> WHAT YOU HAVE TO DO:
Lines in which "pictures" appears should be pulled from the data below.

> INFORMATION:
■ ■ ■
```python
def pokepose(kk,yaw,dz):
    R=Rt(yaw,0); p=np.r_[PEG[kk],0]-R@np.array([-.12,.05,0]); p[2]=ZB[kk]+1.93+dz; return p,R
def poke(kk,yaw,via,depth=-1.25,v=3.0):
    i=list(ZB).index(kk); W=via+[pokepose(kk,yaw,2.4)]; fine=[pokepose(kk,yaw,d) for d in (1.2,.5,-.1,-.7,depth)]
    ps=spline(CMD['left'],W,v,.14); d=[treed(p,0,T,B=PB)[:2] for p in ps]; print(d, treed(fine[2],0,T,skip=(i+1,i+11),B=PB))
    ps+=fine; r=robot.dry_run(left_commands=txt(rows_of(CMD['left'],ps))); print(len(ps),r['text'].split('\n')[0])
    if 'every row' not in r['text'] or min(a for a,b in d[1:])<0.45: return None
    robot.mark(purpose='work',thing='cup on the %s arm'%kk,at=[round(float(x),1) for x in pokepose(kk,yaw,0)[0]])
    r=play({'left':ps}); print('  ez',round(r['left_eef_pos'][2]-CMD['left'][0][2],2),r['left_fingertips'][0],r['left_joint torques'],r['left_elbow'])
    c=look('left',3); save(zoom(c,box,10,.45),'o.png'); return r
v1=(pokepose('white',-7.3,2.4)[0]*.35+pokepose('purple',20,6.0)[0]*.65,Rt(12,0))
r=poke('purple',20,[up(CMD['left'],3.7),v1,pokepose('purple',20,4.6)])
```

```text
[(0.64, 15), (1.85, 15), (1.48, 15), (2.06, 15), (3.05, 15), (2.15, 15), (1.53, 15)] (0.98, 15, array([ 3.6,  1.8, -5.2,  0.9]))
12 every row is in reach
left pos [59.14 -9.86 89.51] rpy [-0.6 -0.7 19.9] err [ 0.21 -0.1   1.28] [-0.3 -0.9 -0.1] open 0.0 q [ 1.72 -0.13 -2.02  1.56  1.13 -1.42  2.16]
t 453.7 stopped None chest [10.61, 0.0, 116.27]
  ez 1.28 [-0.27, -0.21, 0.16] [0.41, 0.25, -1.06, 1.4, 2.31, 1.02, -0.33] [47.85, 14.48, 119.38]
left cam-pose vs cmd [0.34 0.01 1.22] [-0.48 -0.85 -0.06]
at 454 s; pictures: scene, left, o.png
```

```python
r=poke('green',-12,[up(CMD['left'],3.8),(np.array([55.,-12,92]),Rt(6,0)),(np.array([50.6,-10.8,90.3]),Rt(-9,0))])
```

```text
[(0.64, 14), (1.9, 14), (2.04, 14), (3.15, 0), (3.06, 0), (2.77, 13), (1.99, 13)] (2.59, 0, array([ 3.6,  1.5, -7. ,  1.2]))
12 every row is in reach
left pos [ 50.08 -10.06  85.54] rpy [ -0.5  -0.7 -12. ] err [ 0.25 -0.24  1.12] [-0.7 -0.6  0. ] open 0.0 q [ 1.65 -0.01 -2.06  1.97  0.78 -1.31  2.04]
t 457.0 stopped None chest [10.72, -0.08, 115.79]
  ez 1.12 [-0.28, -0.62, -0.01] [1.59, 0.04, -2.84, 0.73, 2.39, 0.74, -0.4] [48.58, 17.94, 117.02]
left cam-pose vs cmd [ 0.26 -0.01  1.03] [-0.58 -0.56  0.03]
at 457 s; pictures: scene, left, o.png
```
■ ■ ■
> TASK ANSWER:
at 454 s; pictures: scene, left, o.png
at 457 s; pictures: scene, left, o.png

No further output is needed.